What were TETRA Technologies (TTI) key financial results for Q2 2025?

TETRA reported $174 million revenue (up 11% sequentially), $35.9 million Adjusted EBITDA (20.6% margins), and $0.08 earnings per share. The company generated $37.4 million in base business free cash flow.

What is TETRA's (TTI) full-year 2025 financial guidance?

TETRA expects revenue of $610-630 million, GAAP net income before taxes of $21-34 million, and Adjusted EBITDA between $100-110 million for full-year 2025.

How is TETRA's Arkansas bromine project progressing?

TETRA has invested $44 million in the Arkansas project, with first phase completion expected by end-2025. At full production, the facility is projected to generate $200-250 million in incremental revenue and $90-115 million in incremental Adjusted EBITDA.

What is TETRA's (TTI) current financial position and leverage?

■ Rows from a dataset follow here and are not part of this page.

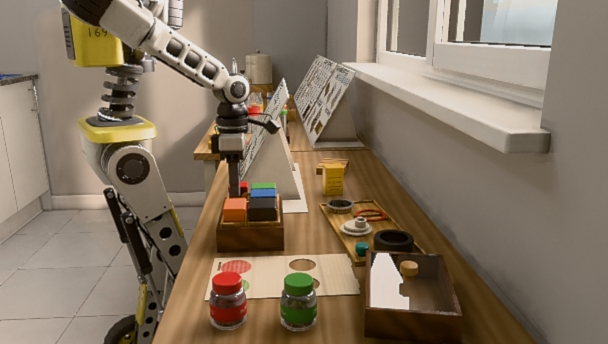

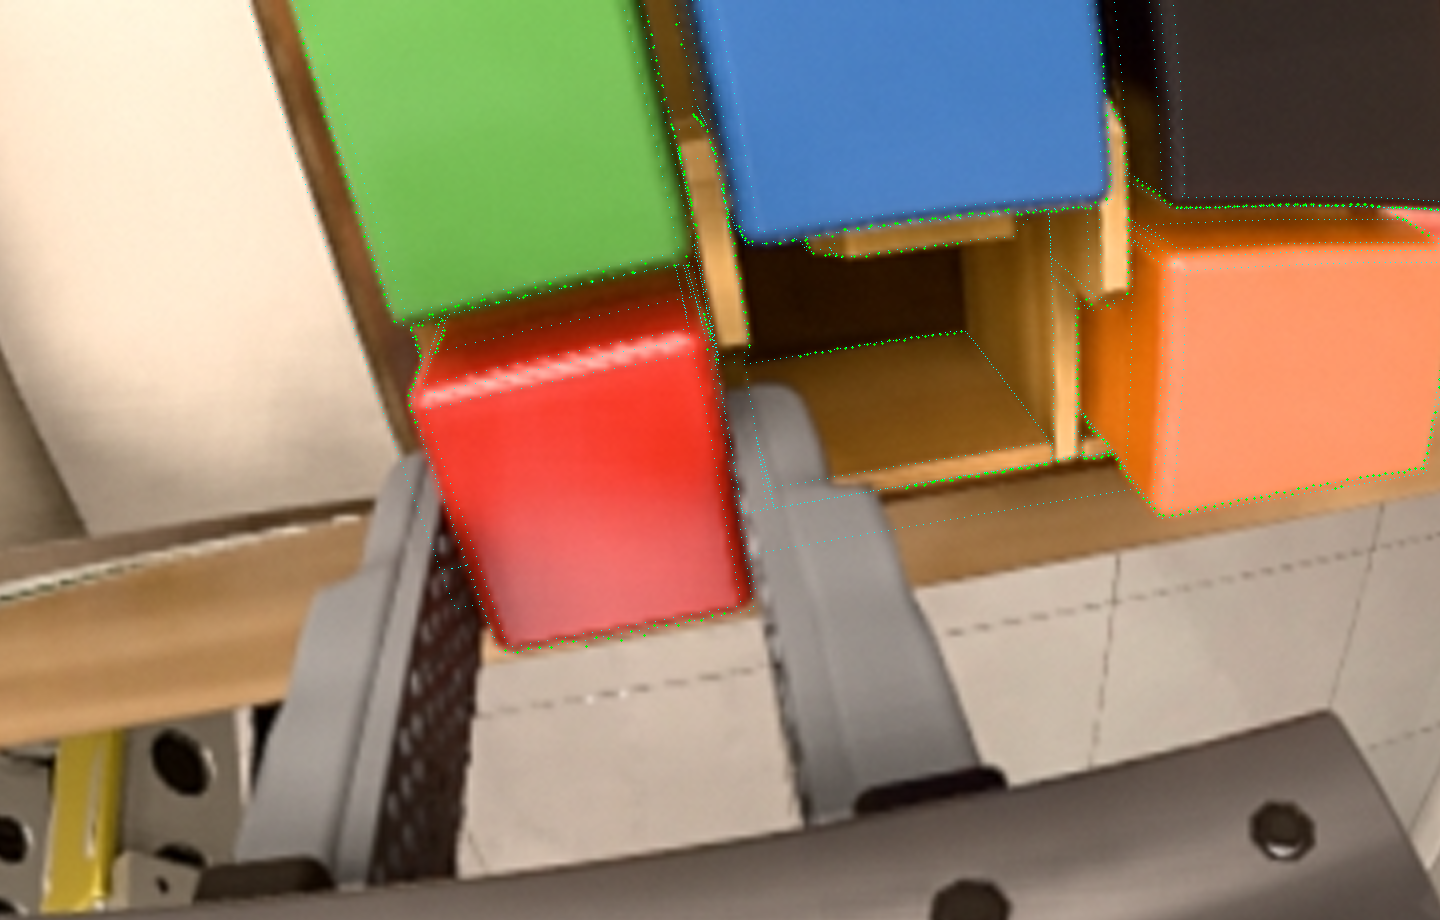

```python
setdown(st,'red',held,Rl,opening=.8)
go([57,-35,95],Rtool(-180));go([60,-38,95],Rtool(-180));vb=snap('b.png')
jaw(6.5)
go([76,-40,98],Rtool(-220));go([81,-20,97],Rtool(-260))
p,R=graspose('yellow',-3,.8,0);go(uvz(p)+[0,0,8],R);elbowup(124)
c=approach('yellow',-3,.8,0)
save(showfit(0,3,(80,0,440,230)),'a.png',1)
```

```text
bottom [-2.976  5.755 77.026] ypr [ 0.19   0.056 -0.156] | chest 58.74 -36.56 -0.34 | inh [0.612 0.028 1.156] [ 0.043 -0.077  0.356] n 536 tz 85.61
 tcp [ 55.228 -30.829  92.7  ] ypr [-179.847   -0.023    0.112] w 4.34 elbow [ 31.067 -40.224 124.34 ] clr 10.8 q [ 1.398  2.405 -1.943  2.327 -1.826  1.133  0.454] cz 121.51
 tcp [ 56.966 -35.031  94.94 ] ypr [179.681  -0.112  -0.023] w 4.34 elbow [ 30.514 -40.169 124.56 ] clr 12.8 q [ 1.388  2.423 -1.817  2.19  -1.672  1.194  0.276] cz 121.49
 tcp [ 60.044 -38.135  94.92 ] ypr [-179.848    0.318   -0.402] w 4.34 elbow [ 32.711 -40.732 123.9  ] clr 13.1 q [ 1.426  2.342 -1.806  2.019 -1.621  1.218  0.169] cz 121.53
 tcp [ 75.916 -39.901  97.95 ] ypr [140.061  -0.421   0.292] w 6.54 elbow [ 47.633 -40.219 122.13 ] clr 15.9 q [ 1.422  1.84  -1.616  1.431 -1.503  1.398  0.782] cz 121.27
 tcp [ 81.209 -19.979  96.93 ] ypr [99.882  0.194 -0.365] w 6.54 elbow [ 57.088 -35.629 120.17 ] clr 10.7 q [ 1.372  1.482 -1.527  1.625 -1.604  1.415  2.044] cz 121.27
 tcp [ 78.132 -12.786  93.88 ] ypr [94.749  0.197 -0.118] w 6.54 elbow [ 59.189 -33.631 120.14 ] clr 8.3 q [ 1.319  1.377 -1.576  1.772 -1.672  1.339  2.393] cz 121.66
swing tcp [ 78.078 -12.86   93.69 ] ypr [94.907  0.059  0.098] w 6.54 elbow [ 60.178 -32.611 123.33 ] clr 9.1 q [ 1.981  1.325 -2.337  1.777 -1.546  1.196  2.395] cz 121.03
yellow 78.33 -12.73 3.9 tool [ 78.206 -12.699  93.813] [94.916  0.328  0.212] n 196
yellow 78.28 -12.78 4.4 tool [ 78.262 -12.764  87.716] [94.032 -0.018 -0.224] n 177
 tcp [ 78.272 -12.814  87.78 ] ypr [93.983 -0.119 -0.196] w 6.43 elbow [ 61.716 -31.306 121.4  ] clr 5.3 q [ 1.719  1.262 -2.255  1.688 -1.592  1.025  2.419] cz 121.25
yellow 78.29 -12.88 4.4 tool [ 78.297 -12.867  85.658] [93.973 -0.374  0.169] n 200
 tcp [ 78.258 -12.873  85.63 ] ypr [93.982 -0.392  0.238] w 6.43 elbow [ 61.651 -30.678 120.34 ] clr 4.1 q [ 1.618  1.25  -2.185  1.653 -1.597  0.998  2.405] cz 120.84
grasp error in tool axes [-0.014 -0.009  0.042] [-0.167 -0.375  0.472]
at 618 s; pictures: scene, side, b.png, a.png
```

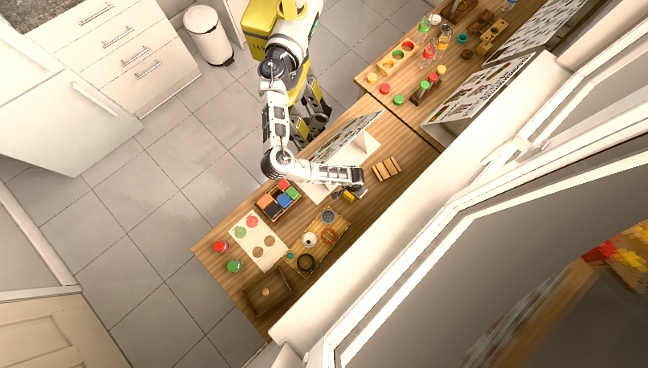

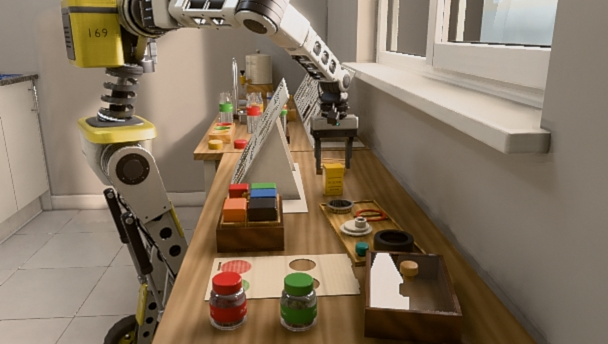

As of Q2 2025, TETRA had $69 million in cash, $181 million in long-term debt, and a net leverage ratio of 1.2x. Total liquidity was $204 million, including unused credit facilities.

How did TETRA's Completion Fluids & Products segment perform in Q2 2025?

The segment achieved $109 million revenue (up 18% sequentially), $38.1 million net income before taxes, and 36.7% EBITDA margins, driven by strong deepwater completion fluids and industrial calcium chloride business.